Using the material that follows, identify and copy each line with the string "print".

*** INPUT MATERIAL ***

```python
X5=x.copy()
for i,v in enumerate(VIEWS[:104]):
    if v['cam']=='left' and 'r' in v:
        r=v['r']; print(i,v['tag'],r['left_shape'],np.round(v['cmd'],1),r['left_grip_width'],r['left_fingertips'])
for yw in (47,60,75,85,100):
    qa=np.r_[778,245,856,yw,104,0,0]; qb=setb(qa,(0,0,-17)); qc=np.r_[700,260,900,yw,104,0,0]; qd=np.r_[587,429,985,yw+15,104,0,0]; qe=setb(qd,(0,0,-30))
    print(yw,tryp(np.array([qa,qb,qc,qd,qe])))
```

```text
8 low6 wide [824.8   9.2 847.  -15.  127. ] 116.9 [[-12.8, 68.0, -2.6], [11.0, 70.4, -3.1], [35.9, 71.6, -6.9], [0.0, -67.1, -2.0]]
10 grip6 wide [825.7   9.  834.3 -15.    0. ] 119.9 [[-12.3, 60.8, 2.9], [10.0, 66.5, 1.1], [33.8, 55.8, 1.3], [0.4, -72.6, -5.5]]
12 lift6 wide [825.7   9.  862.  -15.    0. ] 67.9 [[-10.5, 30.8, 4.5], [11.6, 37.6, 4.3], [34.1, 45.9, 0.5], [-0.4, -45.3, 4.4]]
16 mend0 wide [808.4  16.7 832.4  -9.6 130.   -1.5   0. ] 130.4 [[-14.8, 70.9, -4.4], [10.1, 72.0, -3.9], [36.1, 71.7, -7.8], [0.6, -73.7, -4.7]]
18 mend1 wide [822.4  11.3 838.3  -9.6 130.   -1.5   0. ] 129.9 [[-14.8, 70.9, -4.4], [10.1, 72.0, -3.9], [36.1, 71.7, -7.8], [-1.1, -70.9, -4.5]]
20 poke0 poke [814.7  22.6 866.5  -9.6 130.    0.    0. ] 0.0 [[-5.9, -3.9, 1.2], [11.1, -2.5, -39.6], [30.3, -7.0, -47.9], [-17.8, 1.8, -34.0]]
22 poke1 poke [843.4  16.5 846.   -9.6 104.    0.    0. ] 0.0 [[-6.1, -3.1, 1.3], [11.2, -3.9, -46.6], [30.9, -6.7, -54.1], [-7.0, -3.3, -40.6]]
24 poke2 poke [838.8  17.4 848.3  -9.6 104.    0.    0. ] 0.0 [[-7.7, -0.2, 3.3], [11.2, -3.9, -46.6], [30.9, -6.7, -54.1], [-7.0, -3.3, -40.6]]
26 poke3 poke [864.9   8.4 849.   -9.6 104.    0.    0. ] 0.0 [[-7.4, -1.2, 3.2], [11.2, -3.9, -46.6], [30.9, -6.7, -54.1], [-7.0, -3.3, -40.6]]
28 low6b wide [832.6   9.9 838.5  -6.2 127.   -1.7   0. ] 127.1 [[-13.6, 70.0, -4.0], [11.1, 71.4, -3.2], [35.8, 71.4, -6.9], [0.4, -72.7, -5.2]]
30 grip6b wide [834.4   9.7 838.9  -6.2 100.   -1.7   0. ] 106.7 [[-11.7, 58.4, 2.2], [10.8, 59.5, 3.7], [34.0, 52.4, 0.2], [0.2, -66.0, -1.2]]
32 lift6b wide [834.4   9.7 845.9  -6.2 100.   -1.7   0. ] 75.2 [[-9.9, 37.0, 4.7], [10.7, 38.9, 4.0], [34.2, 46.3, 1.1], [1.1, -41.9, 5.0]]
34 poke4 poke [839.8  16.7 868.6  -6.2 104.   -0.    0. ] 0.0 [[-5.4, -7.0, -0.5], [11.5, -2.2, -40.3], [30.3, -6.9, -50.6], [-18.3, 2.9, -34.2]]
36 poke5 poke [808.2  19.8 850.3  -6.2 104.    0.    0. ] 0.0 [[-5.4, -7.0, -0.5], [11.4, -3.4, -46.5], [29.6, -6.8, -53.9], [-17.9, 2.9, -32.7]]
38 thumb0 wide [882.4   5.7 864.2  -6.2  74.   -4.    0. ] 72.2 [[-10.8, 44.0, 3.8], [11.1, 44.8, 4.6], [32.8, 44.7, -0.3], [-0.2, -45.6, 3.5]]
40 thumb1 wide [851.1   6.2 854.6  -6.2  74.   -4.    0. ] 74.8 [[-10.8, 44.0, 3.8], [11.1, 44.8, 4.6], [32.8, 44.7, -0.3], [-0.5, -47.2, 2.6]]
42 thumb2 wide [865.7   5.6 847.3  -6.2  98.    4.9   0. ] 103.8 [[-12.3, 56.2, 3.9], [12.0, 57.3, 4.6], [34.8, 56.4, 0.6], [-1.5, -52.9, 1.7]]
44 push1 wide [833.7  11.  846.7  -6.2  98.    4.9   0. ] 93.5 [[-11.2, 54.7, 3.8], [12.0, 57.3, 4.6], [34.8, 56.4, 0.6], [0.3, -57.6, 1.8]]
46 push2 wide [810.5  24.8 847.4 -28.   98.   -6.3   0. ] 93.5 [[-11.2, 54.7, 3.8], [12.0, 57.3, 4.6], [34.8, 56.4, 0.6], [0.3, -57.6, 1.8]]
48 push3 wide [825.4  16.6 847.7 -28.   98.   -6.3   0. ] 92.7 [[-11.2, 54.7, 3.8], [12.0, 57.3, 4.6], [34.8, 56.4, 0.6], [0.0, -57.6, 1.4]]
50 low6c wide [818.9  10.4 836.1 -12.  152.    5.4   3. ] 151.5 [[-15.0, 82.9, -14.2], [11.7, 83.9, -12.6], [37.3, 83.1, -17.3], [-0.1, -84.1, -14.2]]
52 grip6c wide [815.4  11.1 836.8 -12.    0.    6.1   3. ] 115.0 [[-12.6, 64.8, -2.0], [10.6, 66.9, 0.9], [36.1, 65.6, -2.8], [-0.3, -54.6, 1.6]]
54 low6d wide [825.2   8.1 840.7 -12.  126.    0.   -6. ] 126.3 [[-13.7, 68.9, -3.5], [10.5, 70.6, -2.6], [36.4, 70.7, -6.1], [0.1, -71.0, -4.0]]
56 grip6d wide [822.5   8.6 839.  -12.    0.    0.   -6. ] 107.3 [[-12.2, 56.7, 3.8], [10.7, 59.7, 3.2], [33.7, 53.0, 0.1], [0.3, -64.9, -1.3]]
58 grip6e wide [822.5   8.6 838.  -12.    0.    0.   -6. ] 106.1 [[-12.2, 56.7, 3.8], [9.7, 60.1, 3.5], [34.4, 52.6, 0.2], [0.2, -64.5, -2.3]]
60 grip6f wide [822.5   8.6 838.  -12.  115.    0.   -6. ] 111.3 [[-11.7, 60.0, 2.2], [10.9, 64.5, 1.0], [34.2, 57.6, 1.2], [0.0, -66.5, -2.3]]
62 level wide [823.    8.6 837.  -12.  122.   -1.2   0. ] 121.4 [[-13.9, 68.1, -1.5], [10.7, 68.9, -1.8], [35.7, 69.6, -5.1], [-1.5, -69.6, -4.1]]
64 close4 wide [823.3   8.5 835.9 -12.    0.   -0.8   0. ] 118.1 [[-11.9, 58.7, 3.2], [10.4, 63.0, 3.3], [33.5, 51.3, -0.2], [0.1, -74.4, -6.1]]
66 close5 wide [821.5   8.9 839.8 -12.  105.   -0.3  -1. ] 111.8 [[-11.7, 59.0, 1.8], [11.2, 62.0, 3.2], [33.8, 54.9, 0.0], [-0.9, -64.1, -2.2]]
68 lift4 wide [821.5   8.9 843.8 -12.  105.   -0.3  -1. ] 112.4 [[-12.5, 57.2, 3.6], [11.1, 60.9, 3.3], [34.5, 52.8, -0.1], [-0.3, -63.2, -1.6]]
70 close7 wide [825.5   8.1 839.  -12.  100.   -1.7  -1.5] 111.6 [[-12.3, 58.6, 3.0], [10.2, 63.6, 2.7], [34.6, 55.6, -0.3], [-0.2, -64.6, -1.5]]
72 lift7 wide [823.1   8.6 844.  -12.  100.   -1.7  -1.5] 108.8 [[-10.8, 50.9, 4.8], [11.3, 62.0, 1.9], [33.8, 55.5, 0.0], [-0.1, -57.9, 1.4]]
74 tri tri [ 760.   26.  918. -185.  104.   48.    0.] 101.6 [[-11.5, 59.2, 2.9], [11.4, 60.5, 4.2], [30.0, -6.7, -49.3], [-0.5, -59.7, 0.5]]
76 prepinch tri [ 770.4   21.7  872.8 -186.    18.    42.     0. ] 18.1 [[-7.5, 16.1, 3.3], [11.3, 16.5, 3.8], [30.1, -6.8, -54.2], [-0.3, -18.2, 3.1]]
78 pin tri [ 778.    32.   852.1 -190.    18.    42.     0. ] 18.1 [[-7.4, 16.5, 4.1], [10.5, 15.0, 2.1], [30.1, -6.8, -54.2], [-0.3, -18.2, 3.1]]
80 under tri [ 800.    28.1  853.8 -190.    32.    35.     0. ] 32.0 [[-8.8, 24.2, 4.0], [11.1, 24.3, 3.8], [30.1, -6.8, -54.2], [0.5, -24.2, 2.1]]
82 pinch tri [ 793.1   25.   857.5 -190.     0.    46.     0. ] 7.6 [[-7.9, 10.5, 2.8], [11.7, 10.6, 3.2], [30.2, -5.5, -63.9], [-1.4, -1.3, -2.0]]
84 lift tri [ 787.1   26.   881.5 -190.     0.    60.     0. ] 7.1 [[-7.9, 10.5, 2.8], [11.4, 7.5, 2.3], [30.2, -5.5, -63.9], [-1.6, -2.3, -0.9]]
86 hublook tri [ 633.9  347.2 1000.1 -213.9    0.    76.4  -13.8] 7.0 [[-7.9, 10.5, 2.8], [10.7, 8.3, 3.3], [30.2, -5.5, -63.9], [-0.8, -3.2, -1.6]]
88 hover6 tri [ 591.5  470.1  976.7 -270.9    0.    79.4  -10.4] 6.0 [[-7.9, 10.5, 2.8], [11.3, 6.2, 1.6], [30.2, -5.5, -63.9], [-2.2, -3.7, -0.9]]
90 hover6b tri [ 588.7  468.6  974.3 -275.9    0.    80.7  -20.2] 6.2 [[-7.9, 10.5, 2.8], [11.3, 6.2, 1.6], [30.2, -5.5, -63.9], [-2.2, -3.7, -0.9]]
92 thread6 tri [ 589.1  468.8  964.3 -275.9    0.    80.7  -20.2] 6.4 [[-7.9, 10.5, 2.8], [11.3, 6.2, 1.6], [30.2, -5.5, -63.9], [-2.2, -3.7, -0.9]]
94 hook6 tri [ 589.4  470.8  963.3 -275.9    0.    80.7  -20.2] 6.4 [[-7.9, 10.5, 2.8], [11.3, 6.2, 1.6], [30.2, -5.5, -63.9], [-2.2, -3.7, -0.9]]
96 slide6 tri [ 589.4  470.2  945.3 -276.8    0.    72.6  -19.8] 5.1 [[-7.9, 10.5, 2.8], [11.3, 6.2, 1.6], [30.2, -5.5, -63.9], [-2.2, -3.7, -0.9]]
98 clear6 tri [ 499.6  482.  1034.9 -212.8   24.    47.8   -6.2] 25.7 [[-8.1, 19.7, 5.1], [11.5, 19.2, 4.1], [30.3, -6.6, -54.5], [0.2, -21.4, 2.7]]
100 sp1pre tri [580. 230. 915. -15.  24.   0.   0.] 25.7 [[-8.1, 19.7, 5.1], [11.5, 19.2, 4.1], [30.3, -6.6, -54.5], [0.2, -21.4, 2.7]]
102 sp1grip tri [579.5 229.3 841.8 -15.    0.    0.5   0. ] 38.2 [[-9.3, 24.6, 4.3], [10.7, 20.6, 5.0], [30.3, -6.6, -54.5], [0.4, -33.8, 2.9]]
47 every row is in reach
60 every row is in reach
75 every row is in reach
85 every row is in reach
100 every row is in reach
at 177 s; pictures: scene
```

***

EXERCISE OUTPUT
        r=v['r']; print(i,v['tag'],r['left_shape'],np.round(v['cmd'],1),r['left_grip_width'],r['left_fingertips'])
    print(yw,tryp(np.array([qa,qb,qc,qd,qe])))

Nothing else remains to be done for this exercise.